To be certain, Appleman has written some of the most tender and moving poems one could dare imagine; the kind of poems that can illuminate a shadow and make you stop breathing for an instant. Like most poets, he has written of love and loss and beauty and pain, and he has done it as well as any. The following excerpt from his poem, “This Moment” (from the 1976 collection, Open Doorways), is just one example:

Treasures shine,
in your dazzling skin:
the shape of pears, gold
of nectarines, all
symmetries, and words
like melody, intelligence, waking, sleep.
To all the seductions of stone
you offer the gift of moments:
shadowy, hard,
immortal.

But in The Labyrinth Appleman is all business.
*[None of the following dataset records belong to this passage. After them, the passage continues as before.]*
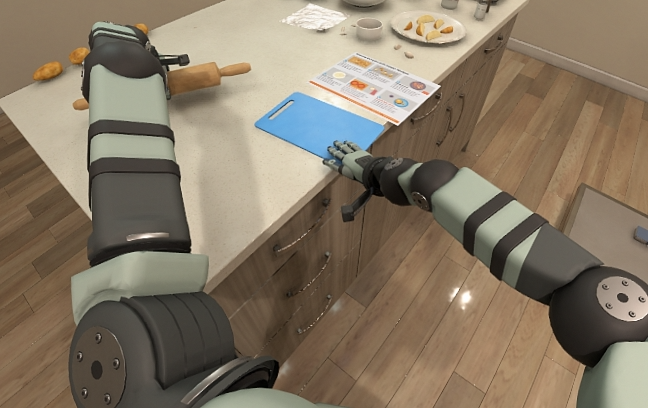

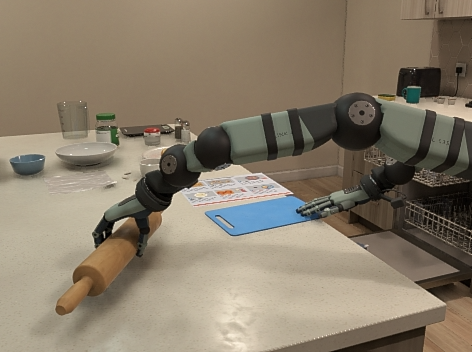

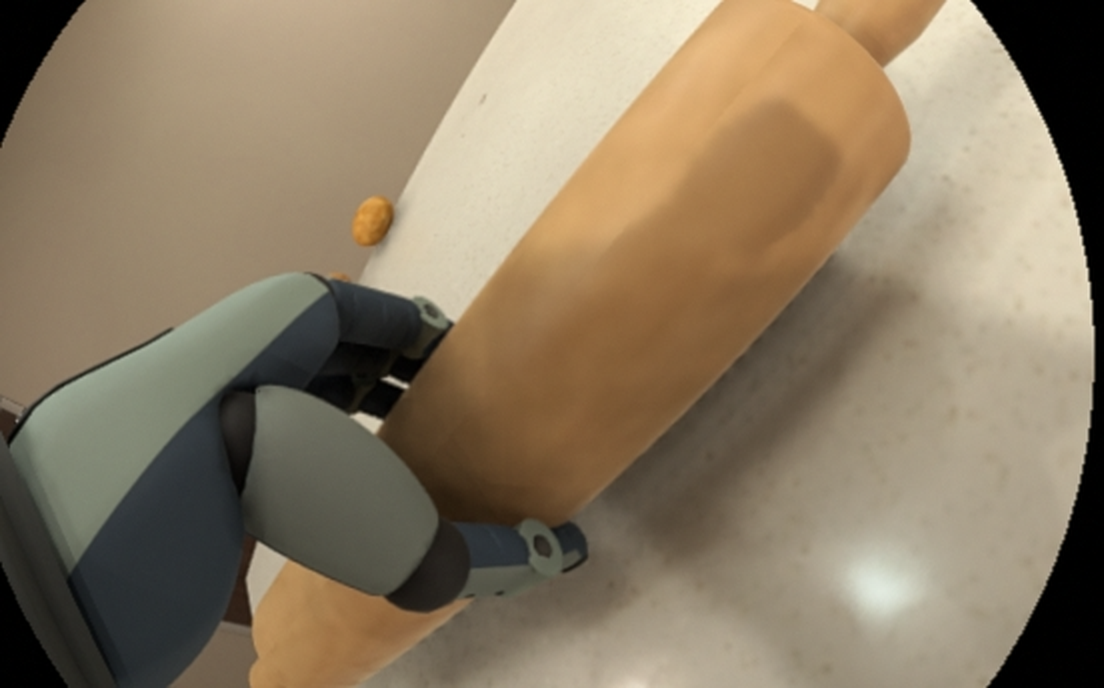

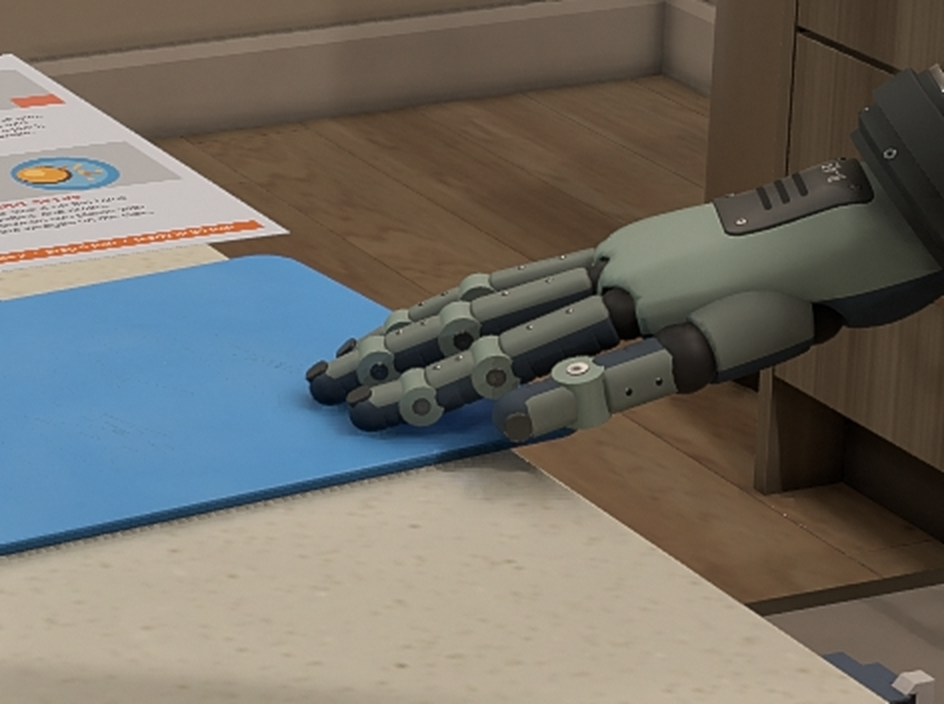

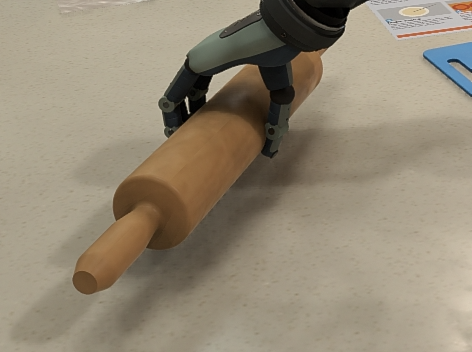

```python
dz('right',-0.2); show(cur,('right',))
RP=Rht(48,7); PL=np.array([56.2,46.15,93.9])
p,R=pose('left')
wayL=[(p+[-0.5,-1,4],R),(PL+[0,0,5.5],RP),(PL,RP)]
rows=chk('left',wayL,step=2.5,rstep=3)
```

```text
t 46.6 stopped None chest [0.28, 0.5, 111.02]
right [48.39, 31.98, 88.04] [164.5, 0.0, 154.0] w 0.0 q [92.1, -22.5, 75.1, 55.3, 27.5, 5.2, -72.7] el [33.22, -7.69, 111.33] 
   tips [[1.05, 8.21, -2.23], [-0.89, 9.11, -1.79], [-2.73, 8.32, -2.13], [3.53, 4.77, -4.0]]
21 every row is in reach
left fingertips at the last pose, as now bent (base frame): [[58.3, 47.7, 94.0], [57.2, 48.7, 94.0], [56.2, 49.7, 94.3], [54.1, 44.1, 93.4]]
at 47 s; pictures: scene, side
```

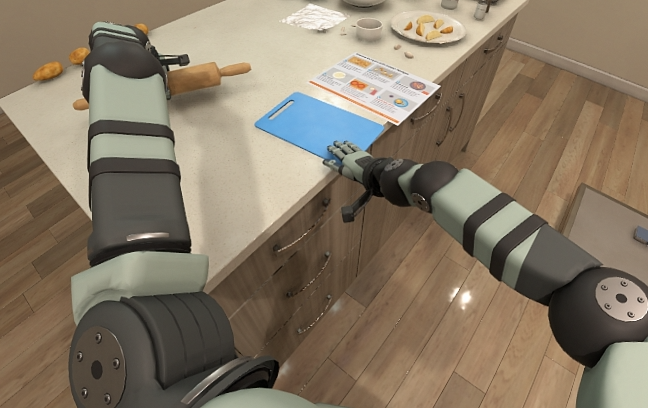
As a poet writing prose, his words are concise and well chosen, his lines dense and sweeping, and he wastes not a syllable in the entirety of a precise and trim seventy-two pages. To one who is familiar with his work, it’s as though at eighty-eight he’s saying: Our time together is short; here is what I have been trying to tell you all these years in as crystalline a form as I can create: we must care for one another, for this planet we exist on only briefly, and for all the living things that share it with us. We must use our unique ability to reason as a means to make it all work, to make it all last for our common, fragile posterity. The result is a book so full of quotable lines and passages as to be dizzying and which demands to be read closely, if not wholly memorized, by anyone who thinks or plans to think seriously about the matters of existence. Not too much to cover, right? But cover it he does, all of it.

Consider the directness of this paragraph in The Labyrinth’s opening pages:

God is an unnecessary hypothesis, but for many people, suffering the terrors of the imagination, a seductive one. People in general have never exhibited much passion for the disciplined pursuit of knowledge, but they are always tempted by easy answers. God is an easy answer.

Then:

“God” is a term that deliberately masks our ignorance. Whenever God is invoked, language and sense part company. Learning is hard work; imagining is easy.
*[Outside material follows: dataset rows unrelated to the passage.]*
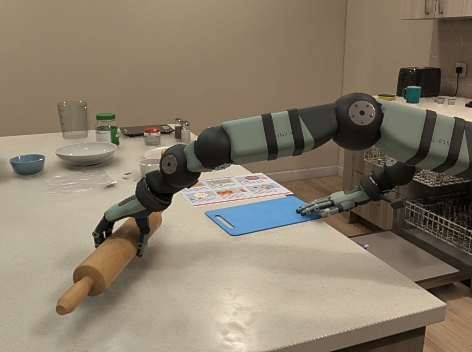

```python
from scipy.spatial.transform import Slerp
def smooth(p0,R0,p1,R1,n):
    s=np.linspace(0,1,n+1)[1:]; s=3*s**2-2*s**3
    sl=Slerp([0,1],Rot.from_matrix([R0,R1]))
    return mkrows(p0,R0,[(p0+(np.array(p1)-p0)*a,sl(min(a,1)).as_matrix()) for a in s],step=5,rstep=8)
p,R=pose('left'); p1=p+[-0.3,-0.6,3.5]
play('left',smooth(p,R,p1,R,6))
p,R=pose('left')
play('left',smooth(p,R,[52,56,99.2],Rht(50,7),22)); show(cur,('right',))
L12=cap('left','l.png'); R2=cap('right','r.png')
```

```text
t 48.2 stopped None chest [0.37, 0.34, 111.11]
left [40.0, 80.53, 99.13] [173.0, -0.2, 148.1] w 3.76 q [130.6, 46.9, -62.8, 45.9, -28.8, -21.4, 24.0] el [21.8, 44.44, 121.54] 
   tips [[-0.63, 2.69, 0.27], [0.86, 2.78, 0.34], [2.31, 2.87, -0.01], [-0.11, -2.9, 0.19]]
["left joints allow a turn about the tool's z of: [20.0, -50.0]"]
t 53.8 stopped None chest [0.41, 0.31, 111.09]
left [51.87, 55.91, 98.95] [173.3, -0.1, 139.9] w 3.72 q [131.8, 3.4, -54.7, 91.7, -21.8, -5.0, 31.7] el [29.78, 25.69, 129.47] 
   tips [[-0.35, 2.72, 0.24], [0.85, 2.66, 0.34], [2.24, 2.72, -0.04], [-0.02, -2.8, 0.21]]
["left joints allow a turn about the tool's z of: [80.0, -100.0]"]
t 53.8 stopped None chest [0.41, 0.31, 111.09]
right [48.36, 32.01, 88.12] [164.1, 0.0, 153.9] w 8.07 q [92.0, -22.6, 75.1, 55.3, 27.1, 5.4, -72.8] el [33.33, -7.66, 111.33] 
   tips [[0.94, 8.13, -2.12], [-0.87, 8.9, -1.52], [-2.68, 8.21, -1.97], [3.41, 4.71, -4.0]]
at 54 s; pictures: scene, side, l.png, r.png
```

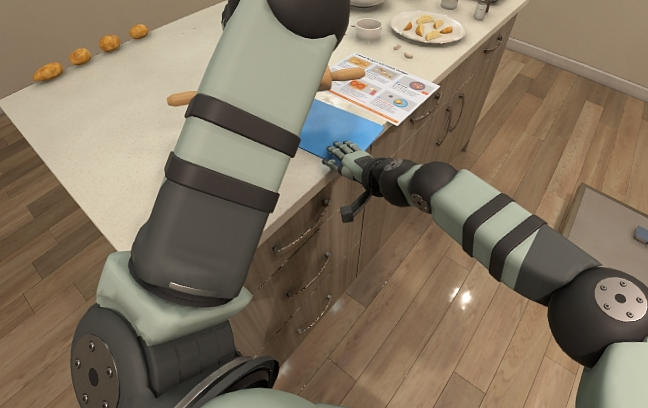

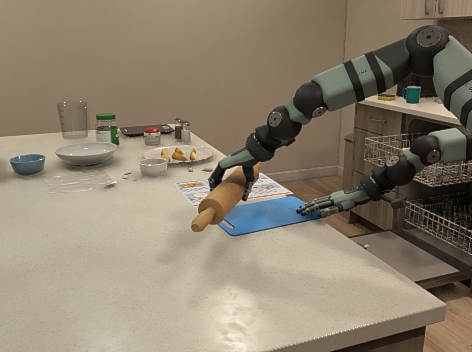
And in direct counterpoint to the spurious stance that religion is the only true arbiter of morality, Appleman writes in defense of those without religion:

Nonreligious people have no such easy out. Their moral accountability is not to some whimsical spirit in the sky, famous for easy absolutions: three Hail Marys and ten seconds of contrition. They must account to themselves and live with their own conduct; they cannot shift their short-comings onto God’s shoulders. Therefore they have to be more careful about making mistakes, and this leads naturally to an acute sensitivity to the plight of their fellow human beings. The social instincts, said the agnostic Charles Darwin, lead naturally to the golden rule.

We who call ourselves humanist or agnostic or atheist don’t have the available remedy of luxuriating in the pat explanations of ancient texts or the bumptious pronouncements of holy men. To a greater degree than those who get answers from priests, preachers, imams, or rabbis, we nonbelievers must invest more of ourselves in the great wrestling with our nature, and surely, our fate as mortal beings. How many times have all of us been asked by people of faith how it is that our lives can have meaning in the absence of a belief in a god and an afterlife? Unlike the blindly faithful, we refuse to find our meaning in the worship of death and in the chimera of an eternal life.

Appleman sums it up with grace and directness as only a poet can:

Once definitely done with our adolescent longing for the Absolute, we would find this world valuable after all, and poignantly valuable precisely because it is not eternal. Doomed to extinction, our loves, our work, our friendships, our tastes are all painfully precious. We look about us, on the streets and in the subways, and discover that we are beautiful because we are mortal, priceless because we are so rare in the universe and so fleeting. Whatever we are, whatever we make of ourselves: that is all we will ever have—and that, in its profound simplicity, is the meaning of life.

The Labyrinth is perhaps the book we have been waiting for, the one Philip Appleman has been waiting a lifetime to write. It is a comfort. Let it also be a companion.